Sycamore Partners is engaged in negotiations to divest Boots for approximately $10 billion, with competing bidders reported to include the Canadian arm of the Weston family and Australia's Sigma Healthcare, according to people familiar with the matter.
The private equity group acquired control of Boots last year as part of a larger $23.7 billion transaction that purchased the parent company, Walgreens Boots Alliance. Conversations with potential buyers began prior to Easter, and a sale would halt the previously advanced plans for a London initial public offering of the UK health and beauty retailer.
The Weston family's Canadian branch is in talks to acquire Boots. That branch operates supermarket chain Loblaws and pharmacy chain Shoppers Drug Mart through Wittington Investments. Separately, another branch of the Weston family in Britain is known to hold a stake in Associated British Foods, giving it control of the Primark apparel chain - a factual detail about the family's broader retail holdings.

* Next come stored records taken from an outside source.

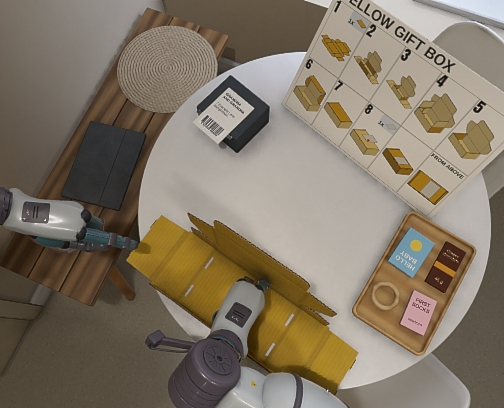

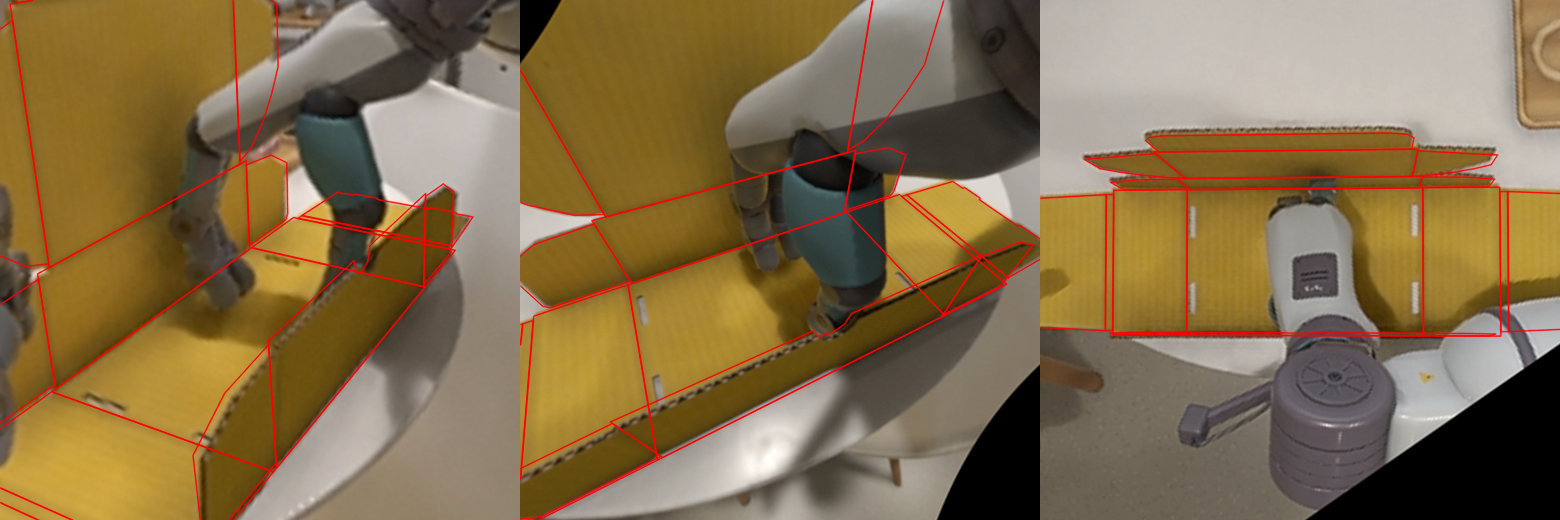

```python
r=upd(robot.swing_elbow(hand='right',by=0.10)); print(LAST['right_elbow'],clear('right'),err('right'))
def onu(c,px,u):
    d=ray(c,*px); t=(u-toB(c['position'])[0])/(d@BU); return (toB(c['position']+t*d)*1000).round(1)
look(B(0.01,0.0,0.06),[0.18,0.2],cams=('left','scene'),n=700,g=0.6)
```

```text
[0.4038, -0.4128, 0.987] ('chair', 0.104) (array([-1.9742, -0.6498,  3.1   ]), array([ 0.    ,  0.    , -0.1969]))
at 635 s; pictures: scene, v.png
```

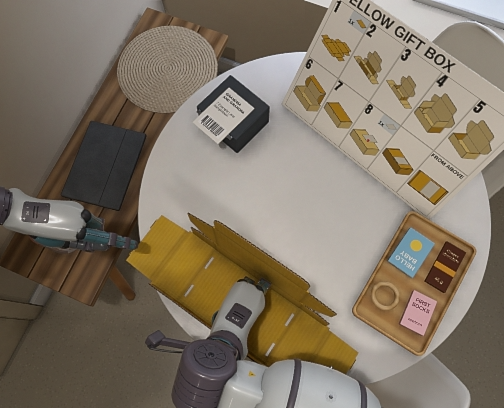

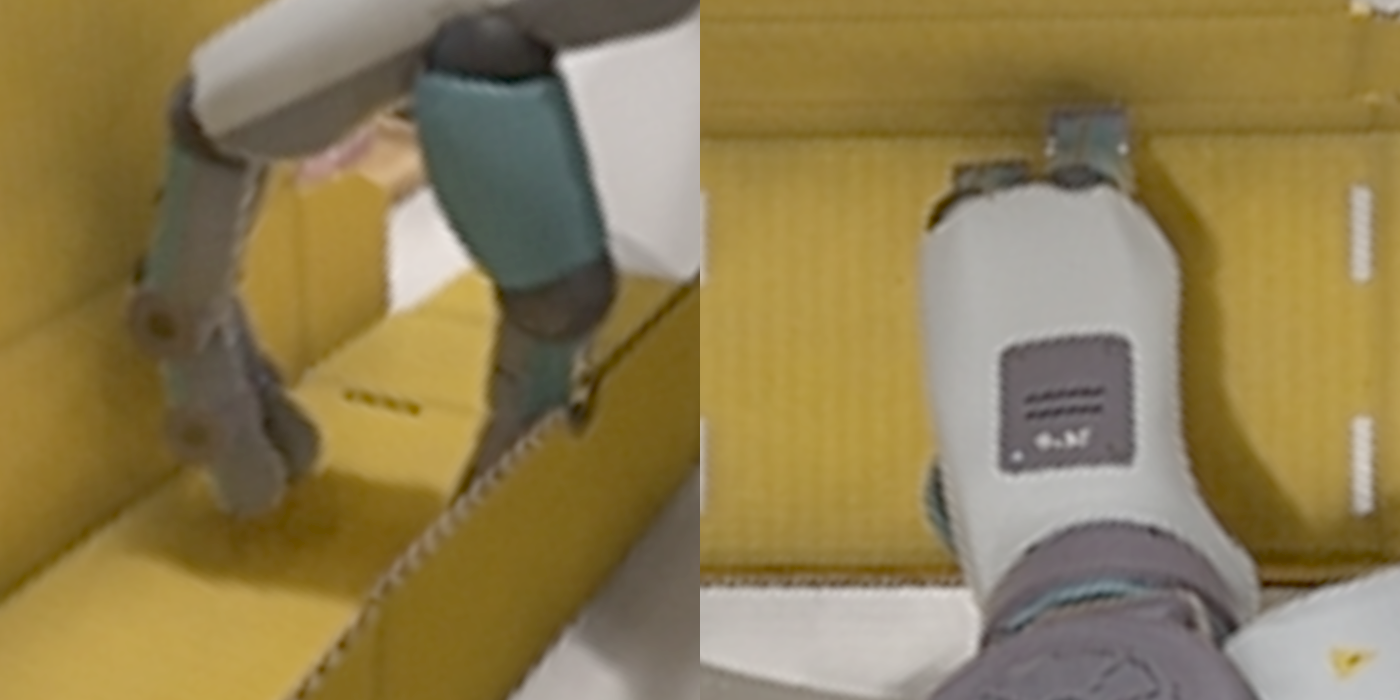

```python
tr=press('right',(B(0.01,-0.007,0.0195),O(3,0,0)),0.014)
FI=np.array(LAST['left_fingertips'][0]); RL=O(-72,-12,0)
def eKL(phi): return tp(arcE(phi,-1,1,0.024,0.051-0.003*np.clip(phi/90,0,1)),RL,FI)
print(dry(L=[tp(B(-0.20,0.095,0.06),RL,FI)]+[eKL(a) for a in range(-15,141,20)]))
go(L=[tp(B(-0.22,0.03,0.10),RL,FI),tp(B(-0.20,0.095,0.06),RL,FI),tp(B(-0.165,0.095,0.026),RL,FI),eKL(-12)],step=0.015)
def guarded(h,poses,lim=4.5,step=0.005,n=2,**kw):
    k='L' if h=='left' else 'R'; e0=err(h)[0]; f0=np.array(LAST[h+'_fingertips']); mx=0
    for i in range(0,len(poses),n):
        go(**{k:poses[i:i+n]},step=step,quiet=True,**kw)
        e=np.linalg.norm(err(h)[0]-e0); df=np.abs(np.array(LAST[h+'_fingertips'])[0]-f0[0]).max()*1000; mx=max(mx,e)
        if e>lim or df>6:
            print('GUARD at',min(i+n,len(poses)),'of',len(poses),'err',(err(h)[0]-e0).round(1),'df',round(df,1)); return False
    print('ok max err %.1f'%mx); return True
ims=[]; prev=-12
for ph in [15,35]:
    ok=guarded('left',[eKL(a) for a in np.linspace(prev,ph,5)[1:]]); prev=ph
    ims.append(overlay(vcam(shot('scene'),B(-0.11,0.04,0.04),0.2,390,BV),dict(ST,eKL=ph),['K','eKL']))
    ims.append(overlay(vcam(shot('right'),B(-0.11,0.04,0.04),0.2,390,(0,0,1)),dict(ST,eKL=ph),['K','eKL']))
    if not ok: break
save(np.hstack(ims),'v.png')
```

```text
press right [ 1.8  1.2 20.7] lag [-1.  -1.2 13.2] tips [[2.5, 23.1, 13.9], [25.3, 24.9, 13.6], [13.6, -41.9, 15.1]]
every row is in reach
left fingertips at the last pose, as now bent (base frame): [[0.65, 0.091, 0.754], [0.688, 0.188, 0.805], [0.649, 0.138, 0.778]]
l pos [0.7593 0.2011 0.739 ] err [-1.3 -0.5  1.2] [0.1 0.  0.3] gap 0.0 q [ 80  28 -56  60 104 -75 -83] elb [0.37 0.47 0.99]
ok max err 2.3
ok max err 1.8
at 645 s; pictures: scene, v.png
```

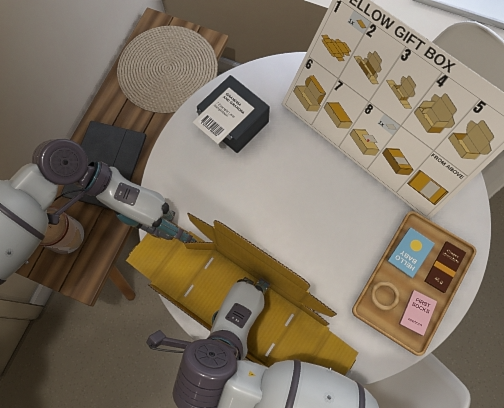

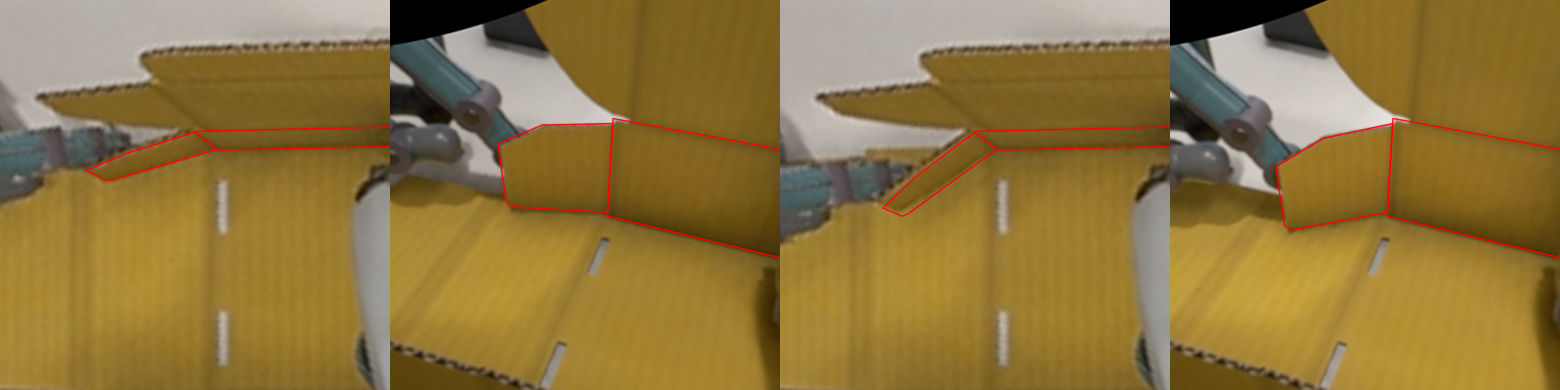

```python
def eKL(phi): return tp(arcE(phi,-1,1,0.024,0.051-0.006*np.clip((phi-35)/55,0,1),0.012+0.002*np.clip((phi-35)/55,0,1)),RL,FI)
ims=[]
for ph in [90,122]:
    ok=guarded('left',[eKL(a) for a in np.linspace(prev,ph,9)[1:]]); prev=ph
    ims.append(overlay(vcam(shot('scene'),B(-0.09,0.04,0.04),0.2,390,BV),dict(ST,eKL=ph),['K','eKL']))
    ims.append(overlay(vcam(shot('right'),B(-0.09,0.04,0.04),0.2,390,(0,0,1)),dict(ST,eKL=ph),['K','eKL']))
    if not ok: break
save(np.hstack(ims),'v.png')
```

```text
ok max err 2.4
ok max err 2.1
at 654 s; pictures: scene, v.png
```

Sigma Healthcare, which is listed on the Australian Securities Exchange and carries a reported market value of A$33.7 billion (about $17.8 billion), is participating in the bidding as part of an international expansion strategy. The company completed a A$5.8 billion merger with Chemist Warehouse Group last year, and it entered the UK market last month through a joint venture with GreenLight Healthcare. GreenLight operates 22 pharmacies in and around London.
Those involved in the talks began approaching potential buyers before the Easter holiday period. If a transaction is agreed, it would supplant the route of taking Boots public in London.
Context and implications
- Sycamore Partners' purchase of Boots' parent through a $23.7 billion deal last year established its current control of the retail chain.
- The Weston family's Canadian operations include major grocery and pharmacy banners, while a British branch of the family holds retail interests via Associated British Foods.
- Sigma Healthcare's recent deals and its UK joint venture indicate a strategic push beyond Australia.
Details about the negotiations and the identities of all interested parties remain limited to those described by people familiar with the discussions. No sale has been announced, and timelines for any transaction were not disclosed in the available information.